Plusieurs législations de par le monde empêchent le développement des produits alternatifs à la cigarette. Or, les contraintes n’ont jamais réduit le nombre de fumeurs, et les conséquences sur la santé publique sont énormes. Des experts ont démontré ce mercredi qu’une meilleure information des citoyens permettait de faire des choix éclairés et de développer une meilleure santé, positive pour les pays.

Par Mohamed GUEYE
La question des alternatives au tabac et à ses méfaits était ce mercredi au centre d’une discussion virtuelle, organisée par une organisation non gouvernementale située en Grande Bretagne et dénommée, en anglais, «Know­ledge-action-change». Les débats, répartis en trois sessions d’environ 2 heures de temps chacune, tournaient autour de la thématique de faire en sorte que les décideurs puissent permettre aux citoyens, à savoir les fumeurs, leur entourage et l’opinion publique de manière générale, de s’informer sur les moyens d’abandonner le tabac, pour des solutions moins dangereuses pour la santé. Lesdites solutions sont en train d’être développées, et des experts et des scientifiques renommés assurent qu’elles donnent des résultats tangibles.

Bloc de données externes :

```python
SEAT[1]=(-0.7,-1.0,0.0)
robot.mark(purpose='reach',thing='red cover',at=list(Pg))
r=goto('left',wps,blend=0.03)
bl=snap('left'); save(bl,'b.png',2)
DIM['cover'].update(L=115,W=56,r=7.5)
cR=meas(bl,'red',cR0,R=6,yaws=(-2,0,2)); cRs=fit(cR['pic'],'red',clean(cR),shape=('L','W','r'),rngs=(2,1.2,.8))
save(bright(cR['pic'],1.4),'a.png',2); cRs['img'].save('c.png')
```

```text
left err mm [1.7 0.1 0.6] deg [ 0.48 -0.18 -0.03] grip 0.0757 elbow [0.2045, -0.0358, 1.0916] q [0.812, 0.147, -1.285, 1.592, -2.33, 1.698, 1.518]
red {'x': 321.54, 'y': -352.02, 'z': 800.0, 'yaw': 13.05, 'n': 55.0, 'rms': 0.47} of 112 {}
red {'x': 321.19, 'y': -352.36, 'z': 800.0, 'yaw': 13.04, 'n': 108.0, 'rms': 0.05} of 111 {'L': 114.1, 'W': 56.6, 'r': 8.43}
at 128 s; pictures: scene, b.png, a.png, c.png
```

Mais hier, certains des orateurs ont fait ressortir le fait que des facteurs de blocage existent de par le monde, qui sont le fait d’organisations parfois bien établies, comme l’Organisation mondiale de la santé (Oms), ou des fondations américaines ayant pignon sur rue, comme la Bill & Melinda Gates Foun­dation, ou celle du milliardaire Bloomberg.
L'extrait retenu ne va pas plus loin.